Okay, here's why, for me, Windows won't do:
1. I'm a control freak when it comes to the computers I use. I want to know exactly what is running on them, when it's running and why it's running. I want the ability to customise it completely to my requirements, I want to be able to remove anything I don't need and add anything that I want to add. If, with that level of control, I mess things up then I accept full responsibility for doing it, I don't need to place that responsibility into the hands of some corporation to manage on my behalf.
2. The Windows registry essentially makes the OS unusable to me and is a poor design decision on the part of Microsoft. It uses obfuscated entries that defy common sense and you really have no way of knowing until you try it whether or not changing a Registry setting will crash your system when you do it. On the other hand, UNIX/Linux uses common sense for configuration - if the config affects everyone on the system, it will be somewhere under /etc, if it affects a specific user it will be a "dot file (or in a "dot" directory) in that user's home directory. All the configuration is stored in flat text or XML files, I can copy them onto other machines at my leisure to copy settings across, I can make a backup before I change it, and I can write scripts to change it automatically. I can also change configuration for a test user and test the settings before rolling them out system-wide, there's little or no chance of me crashing a system completely when I do it that way.

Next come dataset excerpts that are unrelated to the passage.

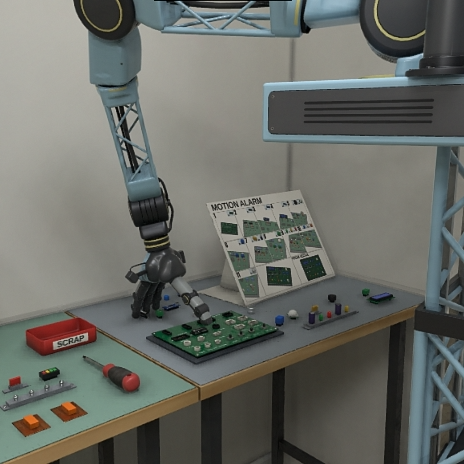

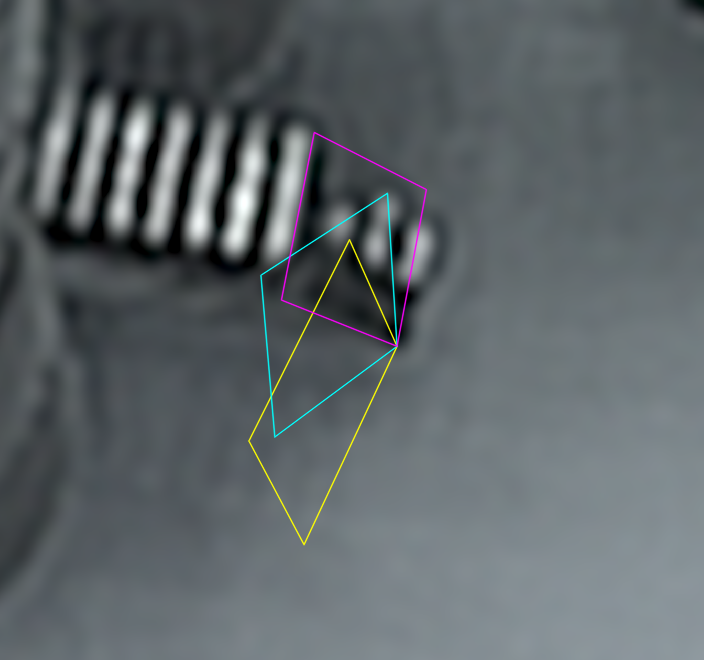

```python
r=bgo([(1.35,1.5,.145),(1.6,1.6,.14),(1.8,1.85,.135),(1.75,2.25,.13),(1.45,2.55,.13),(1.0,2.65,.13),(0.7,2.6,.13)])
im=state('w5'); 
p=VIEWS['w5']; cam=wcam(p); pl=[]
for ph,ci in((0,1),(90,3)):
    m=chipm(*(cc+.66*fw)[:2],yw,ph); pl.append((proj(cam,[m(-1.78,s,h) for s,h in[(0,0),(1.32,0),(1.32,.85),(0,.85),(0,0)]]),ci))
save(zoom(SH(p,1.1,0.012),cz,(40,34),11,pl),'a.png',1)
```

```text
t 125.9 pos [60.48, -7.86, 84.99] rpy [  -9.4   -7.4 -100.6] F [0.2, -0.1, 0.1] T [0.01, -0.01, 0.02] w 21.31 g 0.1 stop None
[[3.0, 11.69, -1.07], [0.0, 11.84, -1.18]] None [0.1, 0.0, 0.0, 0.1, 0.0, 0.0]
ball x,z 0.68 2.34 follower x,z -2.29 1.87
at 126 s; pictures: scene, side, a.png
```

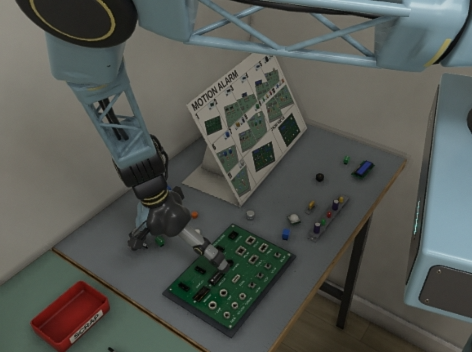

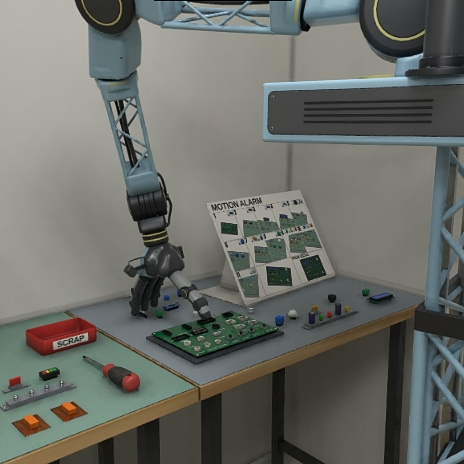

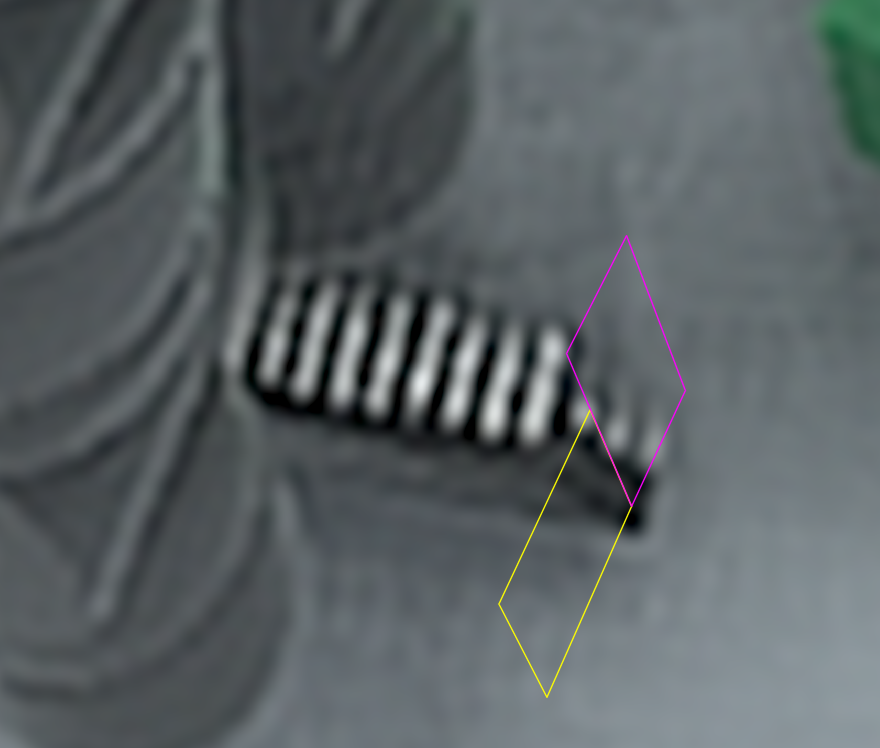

3. In Linux, if I migrate or backup a user, I just copy across or archive their home directory - done. In Windows, I've never been able to do that. If I try to copy across everything under the user's "Documents and Settings" or "Users" directory, it invariably fails because of some file or directory permission somewhere not letting me do it.
4. In Linux, I have full control over how I configure the kernel in terms of deciding how I want to use a single OS image across multiple machines. I can use a lowest common denominator configuration, for example, such that a Linux OS image running on, say, a modern multicore 64-bit AMD CPU can be imaged straight onto a old 32-bit Pentium-based machine, it will boot up and start working. Do that with Windows and the second machine will usually blue screen on boot up because the CPU is too different from the first one - not to mention having to mess about with license keys or, alternatively, spending hours or days making and testing a slipstreamed image with all the settings installed from boot.
5. I can build a base Linux installation that loads up certain core services on every machine but then, say, boots up a GUI environment entirely appropriate to the device it's on - for example, I can use a lightweight DE on a low-power device, or I can have an X86-based computer have an identical look and feel to an ARM one. I get to decide how that looks, not Microsoft.
For what I need computers to generally do these days, there is very little difference between the capabilities of a Windows PC and a Linux PC and my desire to control all of my computing is clearly at odds with Microsoft's desire to control all of the computing on a Windows PC. That makes Windows useless to me, apart from a half-dozen or so killer apps that run fine on a virtualised XP instance within Linux.